List of companies that will drop health insurance under ObamaCare spreads to include a quasi-public entity, the Fairfax County Water Authority

But that paled in comparison to then-Speaker of the House Nancy Pelosi’s inadvertent admission. Referring to Obamacare, which was the size of multiple telephone books and whose contents were a mystery to most everyone, she famously said, “We have to pass the bill so you can find out what’s in it.”
Pro-abortion House Minority Leader Nancy Pelosi and Pro-abortion President Barack Obama
As ObamaCare continues its rollout, we are finding out more and more about what exactly is in the “Affordable Health Care Act.” And the number and types of critics continues to grow.
Also on Wednesday’s Jennifer Popik, JD, did an excellent job unspooling the truth behind the impact of the massive ObamaCare tax on most health insurance plans (see “Obamacare tax on health insurance will affect most plans over time, reducing healthcare”). Her post is very much worth reading.
Less than 24 hours later we read this in today’s Washington Post: “Fairfax utility: Obamacare will likely lead to dropped coverage.” Fairfax is a city just south of Washington, DC, and the utility referred to is the Fairfax County Water Authority.
To her credit Post reporter Laura Vozzella pulls no punches and refuses to adopt the Obama administration line—that health insurance policies that are not as parsimonious as ObamaCare wants can be derisively mischaracterized as “Cadillac” plans.

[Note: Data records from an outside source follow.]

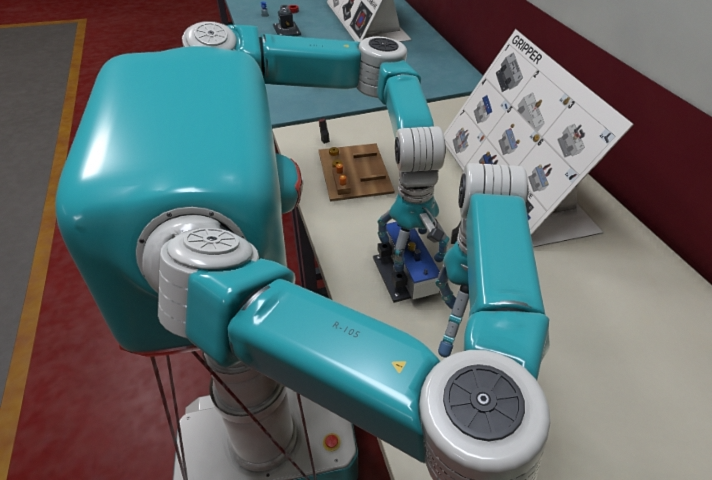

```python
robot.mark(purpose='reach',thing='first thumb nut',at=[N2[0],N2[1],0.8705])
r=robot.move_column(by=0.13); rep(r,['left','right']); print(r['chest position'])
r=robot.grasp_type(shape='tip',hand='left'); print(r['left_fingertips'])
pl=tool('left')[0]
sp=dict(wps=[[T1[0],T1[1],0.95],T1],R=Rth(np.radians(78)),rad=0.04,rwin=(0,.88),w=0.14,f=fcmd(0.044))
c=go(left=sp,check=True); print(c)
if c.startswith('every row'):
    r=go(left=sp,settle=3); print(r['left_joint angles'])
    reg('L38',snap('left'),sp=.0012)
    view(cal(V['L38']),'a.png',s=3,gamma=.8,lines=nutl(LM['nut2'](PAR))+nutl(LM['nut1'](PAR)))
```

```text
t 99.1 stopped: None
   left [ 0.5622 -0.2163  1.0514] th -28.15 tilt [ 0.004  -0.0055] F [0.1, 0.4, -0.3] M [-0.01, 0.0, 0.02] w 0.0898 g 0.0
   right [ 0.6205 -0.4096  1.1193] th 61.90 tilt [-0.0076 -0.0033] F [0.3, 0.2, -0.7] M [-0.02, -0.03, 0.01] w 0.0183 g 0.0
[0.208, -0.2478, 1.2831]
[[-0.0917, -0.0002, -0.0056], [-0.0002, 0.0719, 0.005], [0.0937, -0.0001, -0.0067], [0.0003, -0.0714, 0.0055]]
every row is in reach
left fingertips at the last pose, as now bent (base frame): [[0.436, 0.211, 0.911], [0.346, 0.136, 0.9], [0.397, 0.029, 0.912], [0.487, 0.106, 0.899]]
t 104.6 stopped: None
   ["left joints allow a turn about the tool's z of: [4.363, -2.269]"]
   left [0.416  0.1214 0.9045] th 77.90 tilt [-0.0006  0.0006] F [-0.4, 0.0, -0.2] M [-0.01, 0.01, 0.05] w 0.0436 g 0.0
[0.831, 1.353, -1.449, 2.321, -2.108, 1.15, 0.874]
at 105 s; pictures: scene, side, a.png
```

The heart of the letter, written by Burton Jay Rubin, chairman of the authority’s government relations committee, is that if the “Cadillac Tax” takes place as planned in 2018 [a 40% excise tax on insurers], the authority “will likely drop insurance coverage for its nearly 400 employees,” Vozzella writes.
“[I]t is irrefutable that the ACA is fatally flawed,” wrote Rubin. “If it is intended to make health care coverage available to those who do not have it, it does so only by jeopardizing the coverage earned by those who have it.”